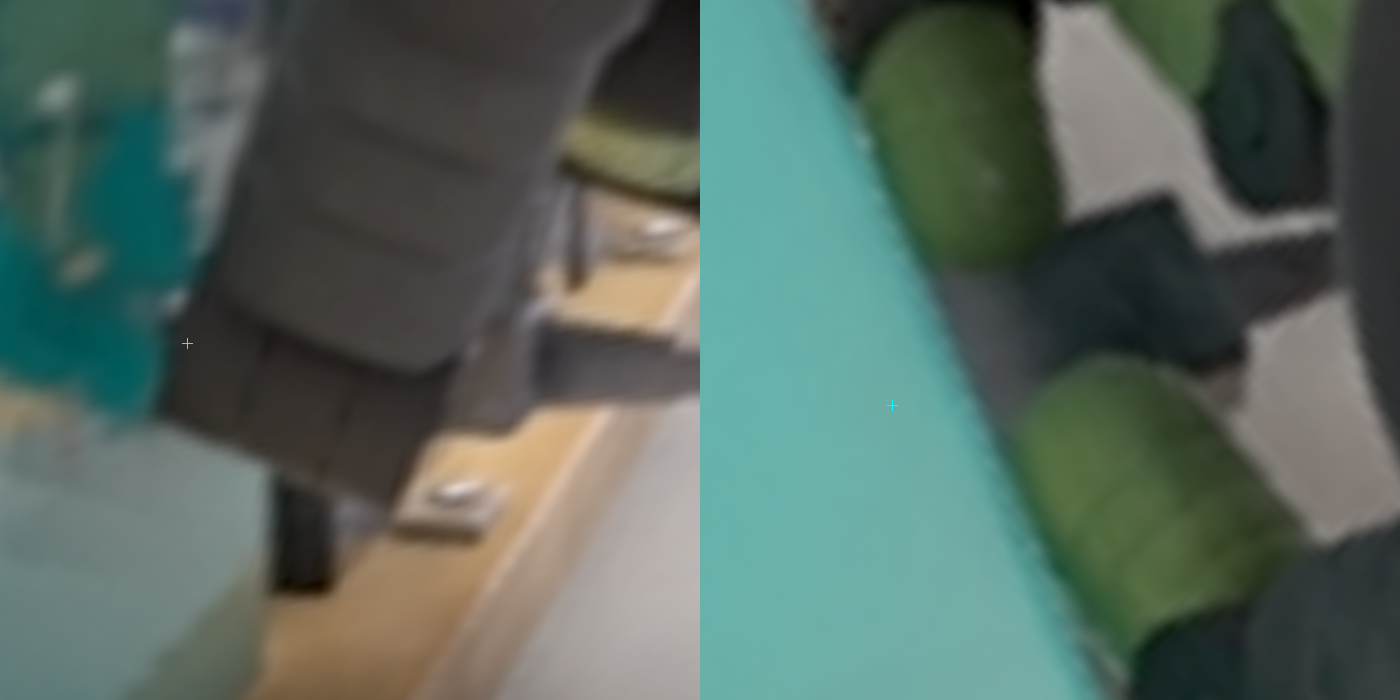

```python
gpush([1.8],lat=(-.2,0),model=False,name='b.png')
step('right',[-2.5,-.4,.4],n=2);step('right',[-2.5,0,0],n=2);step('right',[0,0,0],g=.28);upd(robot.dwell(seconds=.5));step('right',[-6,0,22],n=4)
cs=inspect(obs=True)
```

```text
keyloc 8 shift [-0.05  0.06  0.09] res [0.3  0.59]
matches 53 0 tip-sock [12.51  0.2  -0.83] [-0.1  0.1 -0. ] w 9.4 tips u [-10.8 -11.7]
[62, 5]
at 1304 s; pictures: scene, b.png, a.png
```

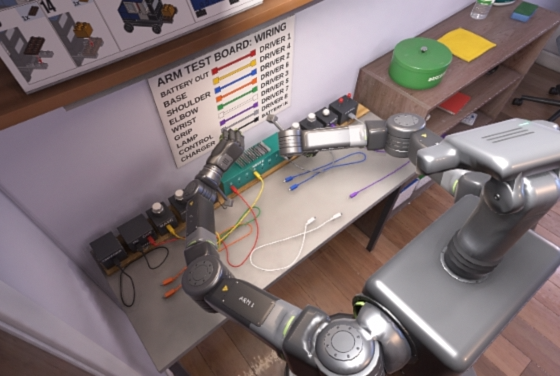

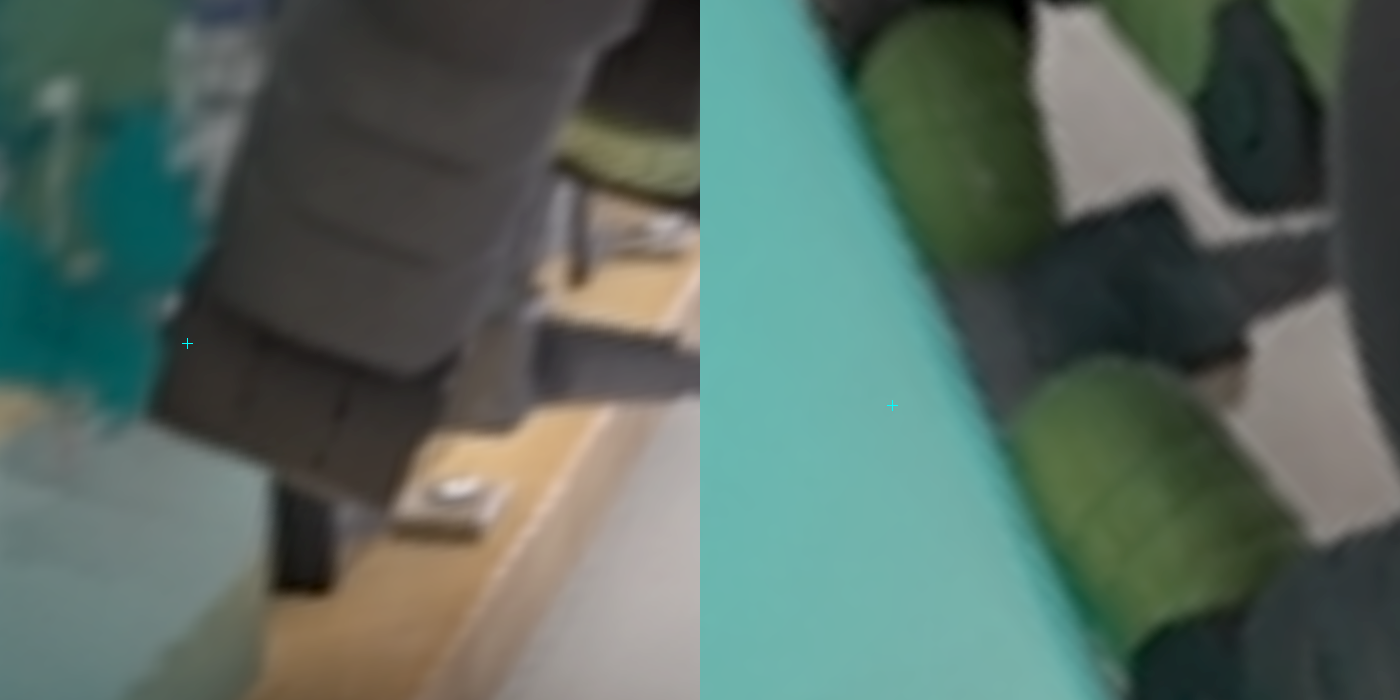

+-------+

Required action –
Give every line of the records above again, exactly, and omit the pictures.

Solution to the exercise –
```python
gpush([1.8],lat=(-.2,0),model=False,name='b.png')
step('right',[-2.5,-.4,.4],n=2);step('right',[-2.5,0,0],n=2);step('right',[0,0,0],g=.28);upd(robot.dwell(seconds=.5));step('right',[-6,0,22],n=4)
cs=inspect(obs=True)
```

```text
keyloc 8 shift [-0.05  0.06  0.09] res [0.3  0.59]
matches 53 0 tip-sock [12.51  0.2  -0.83] [-0.1  0.1 -0. ] w 9.4 tips u [-10.8 -11.7]
[62, 5]
at 1304 s; pictures: scene, b.png, a.png
```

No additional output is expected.